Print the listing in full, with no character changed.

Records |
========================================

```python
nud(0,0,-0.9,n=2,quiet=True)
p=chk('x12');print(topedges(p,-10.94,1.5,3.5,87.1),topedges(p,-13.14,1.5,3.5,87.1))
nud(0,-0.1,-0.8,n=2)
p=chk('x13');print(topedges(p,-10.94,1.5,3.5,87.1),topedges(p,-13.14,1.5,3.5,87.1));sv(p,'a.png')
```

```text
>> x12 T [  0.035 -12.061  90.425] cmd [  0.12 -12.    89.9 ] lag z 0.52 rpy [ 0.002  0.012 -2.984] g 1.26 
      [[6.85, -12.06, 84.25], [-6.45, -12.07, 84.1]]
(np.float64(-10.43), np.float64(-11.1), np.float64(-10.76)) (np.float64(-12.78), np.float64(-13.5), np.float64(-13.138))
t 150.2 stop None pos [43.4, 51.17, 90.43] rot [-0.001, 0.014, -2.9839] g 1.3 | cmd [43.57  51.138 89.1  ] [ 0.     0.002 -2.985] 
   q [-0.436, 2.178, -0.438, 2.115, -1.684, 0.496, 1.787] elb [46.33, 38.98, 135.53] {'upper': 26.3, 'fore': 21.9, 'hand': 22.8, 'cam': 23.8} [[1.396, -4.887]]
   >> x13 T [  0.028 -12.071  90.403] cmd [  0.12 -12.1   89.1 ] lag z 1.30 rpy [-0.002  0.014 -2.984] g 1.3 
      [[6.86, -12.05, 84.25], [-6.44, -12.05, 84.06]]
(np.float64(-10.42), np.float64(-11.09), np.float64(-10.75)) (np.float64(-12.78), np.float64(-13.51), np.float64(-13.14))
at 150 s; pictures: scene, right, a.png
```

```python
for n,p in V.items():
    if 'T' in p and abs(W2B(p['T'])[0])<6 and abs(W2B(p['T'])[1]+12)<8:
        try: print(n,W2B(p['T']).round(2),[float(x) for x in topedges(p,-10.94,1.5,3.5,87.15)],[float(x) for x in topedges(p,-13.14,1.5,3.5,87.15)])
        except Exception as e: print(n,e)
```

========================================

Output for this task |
```python
nud(0,0,-0.9,n=2,quiet=True)
p=chk('x12');print(topedges(p,-10.94,1.5,3.5,87.1),topedges(p,-13.14,1.5,3.5,87.1))
nud(0,-0.1,-0.8,n=2)
p=chk('x13');print(topedges(p,-10.94,1.5,3.5,87.1),topedges(p,-13.14,1.5,3.5,87.1));sv(p,'a.png')
```

```text
>> x12 T [  0.035 -12.061  90.425] cmd [  0.12 -12.    89.9 ] lag z 0.52 rpy [ 0.002  0.012 -2.984] g 1.26 
      [[6.85, -12.06, 84.25], [-6.45, -12.07, 84.1]]
(np.float64(-10.43), np.float64(-11.1), np.float64(-10.76)) (np.float64(-12.78), np.float64(-13.5), np.float64(-13.138))
t 150.2 stop None pos [43.4, 51.17, 90.43] rot [-0.001, 0.014, -2.9839] g 1.3 | cmd [43.57  51.138 89.1  ] [ 0.     0.002 -2.985] 
   q [-0.436, 2.178, -0.438, 2.115, -1.684, 0.496, 1.787] elb [46.33, 38.98, 135.53] {'upper': 26.3, 'fore': 21.9, 'hand': 22.8, 'cam': 23.8} [[1.396, -4.887]]
   >> x13 T [  0.028 -12.071  90.403] cmd [  0.12 -12.1   89.1 ] lag z 1.30 rpy [-0.002  0.014 -2.984] g 1.3 
      [[6.86, -12.05, 84.25], [-6.44, -12.05, 84.06]]
(np.float64(-10.42), np.float64(-11.09), np.float64(-10.75)) (np.float64(-12.78), np.float64(-13.51), np.float64(-13.14))
at 150 s; pictures: scene, right, a.png
```

```python
for n,p in V.items():
    if 'T' in p and abs(W2B(p['T'])[0])<6 and abs(W2B(p['T'])[1]+12)<8:
        try: print(n,W2B(p['T']).round(2),[float(x) for x in topedges(p,-10.94,1.5,3.5,87.15)],[float(x) for x in topedges(p,-13.14,1.5,3.5,87.15)])
        except Exception as e: print(n,e)
```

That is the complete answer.